A new description of orthogonal bases

TL;DR

This paper characterizes orthogonal bases in finite-dimensional Hilbert spaces using categorical algebra, specifically commutative dagger-Frobenius monoids, providing an axiomatic and operational perspective relevant to quantum mechanics.

Contribution

It introduces a novel categorical axiomatization of orthogonal bases via Frobenius monoids, avoiding explicit vector space references and linking to quantum data operations.

Findings

Orthogonal bases correspond to commutative dagger-Frobenius monoids in FdHilb

Normalised bases are represented by special Frobenius monoids

Operational interpretation involves copying and deleting basis vectors

Abstract

We show that an orthogonal basis for a finite-dimensional Hilbert space can be equivalently characterised as a commutative dagger-Frobenius monoid in the category FdHilb, which has finite-dimensional Hilbert spaces as objects and continuous linear maps as morphisms, and tensor product for the monoidal structure.

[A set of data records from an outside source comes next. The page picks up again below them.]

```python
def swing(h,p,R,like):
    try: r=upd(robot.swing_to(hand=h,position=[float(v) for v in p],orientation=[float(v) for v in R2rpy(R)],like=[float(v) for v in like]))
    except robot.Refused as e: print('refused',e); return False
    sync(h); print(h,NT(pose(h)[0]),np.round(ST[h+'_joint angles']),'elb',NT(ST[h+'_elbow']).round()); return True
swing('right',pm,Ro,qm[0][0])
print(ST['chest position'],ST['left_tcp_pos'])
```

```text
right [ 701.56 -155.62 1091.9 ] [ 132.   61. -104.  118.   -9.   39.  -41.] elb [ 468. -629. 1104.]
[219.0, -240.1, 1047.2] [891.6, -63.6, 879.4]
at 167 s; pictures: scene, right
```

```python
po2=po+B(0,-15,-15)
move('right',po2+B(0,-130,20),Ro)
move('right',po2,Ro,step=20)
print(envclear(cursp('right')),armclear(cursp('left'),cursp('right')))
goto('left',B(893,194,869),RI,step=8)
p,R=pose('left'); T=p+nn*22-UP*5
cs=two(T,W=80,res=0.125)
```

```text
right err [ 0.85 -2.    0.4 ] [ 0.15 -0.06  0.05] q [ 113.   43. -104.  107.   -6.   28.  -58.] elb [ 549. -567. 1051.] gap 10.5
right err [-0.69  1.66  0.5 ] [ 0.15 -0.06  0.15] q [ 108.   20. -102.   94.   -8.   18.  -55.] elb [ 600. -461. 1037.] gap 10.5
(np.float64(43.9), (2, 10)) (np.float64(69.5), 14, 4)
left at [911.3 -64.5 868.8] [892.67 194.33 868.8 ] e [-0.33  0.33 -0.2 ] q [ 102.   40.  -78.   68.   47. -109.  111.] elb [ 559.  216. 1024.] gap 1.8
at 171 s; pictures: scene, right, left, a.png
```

The basis is normalised exactly when the corresponding commutative dagger-Frobenius monoid is special. Hence orthogonal and orthonormal bases can be axiomatised in terms of composition of operations and tensor product only, without any explicit reference to the underlying vector spaces. This axiomatisation moreover admits an operational interpretation, as the comultiplication copies the basis vectors and the counit uniformly deletes them. That is, we rely on the distinct ability to clone and delete classical data as compared to quantum data to capture basis vectors. For this reason our result has important implications for categorical quantum mechanics.